Nicht ausgeschlossen, aber sie soll vermieden werden. Zwar informierte Flick Vorstandsboss Karl-Heinz Rummenigge und Vorstandsboss Oliver Kahn persönlich. Trotzdem reagierte der Vorstand am Sonntag, um Stärke zu demonstrieren.

Nach SPORT1-Informationen steht der gesamte sechsköpfige Vorstand hinter der Pressemitteilung. Auch Rummenigge, der bislang als Flicks engster Vertrauter galt. Flick hat mit einer Reaktion gerechnet. 

Wird Flick vorzeitig gekündigt?

Stand Sonntagabend war dieses Szenario nach SPORT1-Informationen kein Thema im Vorstand. Auch Flick rechnet nicht mit einer vorzeitigen Entlassung. Entscheidende Gespräche über Flicks Zukunft sollen in der übernächsten Woche, nach dem Auswärtsspiel bei Mainz 05, stattfinden.

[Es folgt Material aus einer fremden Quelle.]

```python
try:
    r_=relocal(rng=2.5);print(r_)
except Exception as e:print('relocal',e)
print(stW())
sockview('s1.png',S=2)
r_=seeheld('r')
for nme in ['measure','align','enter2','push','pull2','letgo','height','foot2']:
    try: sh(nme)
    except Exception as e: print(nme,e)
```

Aber: Auszuschließen ist im Bayern-Kosmos derzeit gar nichts mehr.

Wer entscheidet über Flicks Wunsch?

Der Vorstand um Boss Rummenigge muss nun entscheiden, ob dem Auflösungswunsch von Flick entsprochen wird.

Unmittelbar nach Spielende ruderte Flick am Samstagabend etwas zurück, sagte: "Ich habe nur den Wunsch geäußert, den Verein zu verlassen. Ich weiß auch, dass ich einen Vertrag habe." Dieser läuft bis 2023 und hat keine Ausstiegsklausel. Der Vorstand könnte Flicks Wunsch daher jederzeit abschmettern.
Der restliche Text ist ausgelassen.